これが現在のソニーの抱える病理そのものなのである。むしろ同じソニーのウエアラブルでもスマートテニスセンサーのような、テニスのラケットにつけてすぐに使えて、スマホアプリでショット分析ができるシンプルでオリジナルのプロダクトのほうがイケてると感じる。
レンズスタイルカメラの「DSC―QX100」のような、レンズをWi―Fiでつないで、スマホアプリをファインダー代わりに使うようなオリジナルで尖ったプロダクトをスピンオフさせ、外部資金も入れて機動力の高いベンチャーとして運営するほうがよっぽどうまくいくだろう。
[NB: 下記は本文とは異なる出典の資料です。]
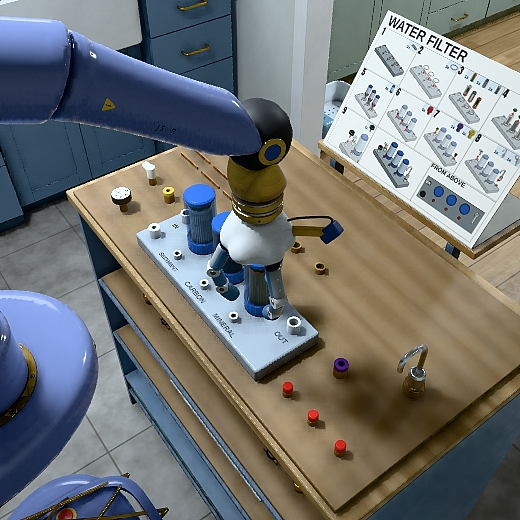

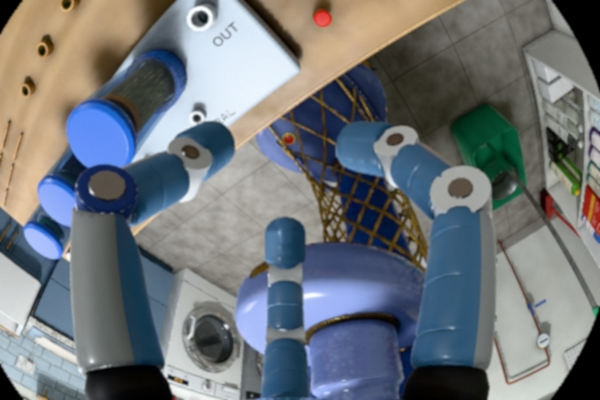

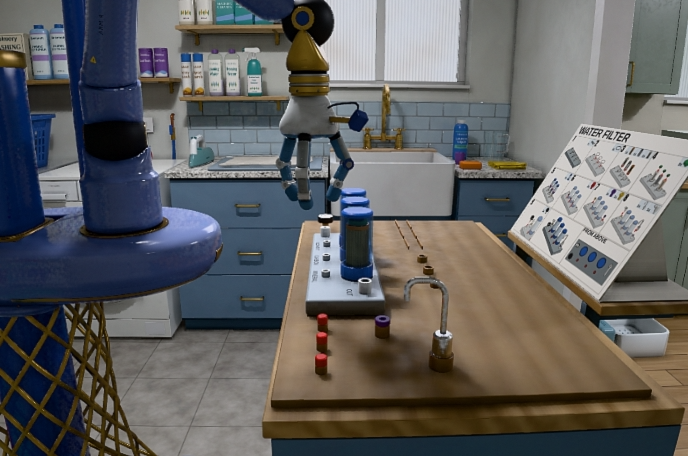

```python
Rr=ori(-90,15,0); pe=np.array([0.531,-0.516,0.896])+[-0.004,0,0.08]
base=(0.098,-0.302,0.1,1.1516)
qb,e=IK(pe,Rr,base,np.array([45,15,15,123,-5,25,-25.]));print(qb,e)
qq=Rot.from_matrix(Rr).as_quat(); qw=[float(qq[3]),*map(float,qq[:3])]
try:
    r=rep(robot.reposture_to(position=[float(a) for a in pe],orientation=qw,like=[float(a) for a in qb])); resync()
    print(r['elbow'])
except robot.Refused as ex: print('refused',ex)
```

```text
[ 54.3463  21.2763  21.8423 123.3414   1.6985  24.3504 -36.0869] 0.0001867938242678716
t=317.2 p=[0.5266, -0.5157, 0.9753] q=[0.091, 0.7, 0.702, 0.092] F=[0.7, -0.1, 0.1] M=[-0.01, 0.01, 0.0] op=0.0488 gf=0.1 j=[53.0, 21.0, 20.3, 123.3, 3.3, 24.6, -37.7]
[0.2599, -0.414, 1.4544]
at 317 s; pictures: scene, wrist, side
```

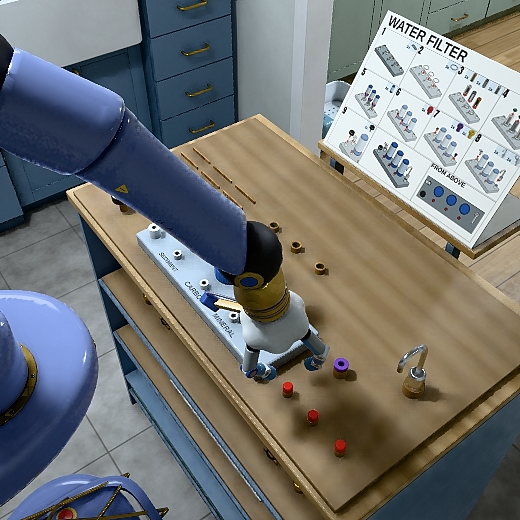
今回のスマートアイグラスに関しては、元マイクロソフトのエンジニアである中島聡さんが興味深いことをおっしゃっていた。グーグルグラスのディベロッパーのなかには、プロスポーツ選手の視点で撮影した動画をプロ向けに販売するというビジネスを構築しつつある人たちがいるのだが、それが大きなビジネスになるかもしれないというのだ。
グーグルグラスは高価なので、普通の個人が衝動買いする値段とは到底言えない。しかし、カメラ機能だけが付いたスマートなサングラスくらいの大きさで、リーズナブルな価格なら、相当数が自己視点での撮影専用カメラデバイスとして購入する可能性がある。ソニーだったらQX100のWi―Fi転送技術を使ってペアリングしたスマートフォンに映像を飛ばして記録することも可能だろう。
そうした尖ったプロダクトが今は求められている。ソニーの中にはこういうプロダクトを簡単につくれてしまうくらいの技術者群とノウハウ、工場などのリソースが豊富にある。それを活用しきれていない体制こそが最大の問題なのだ。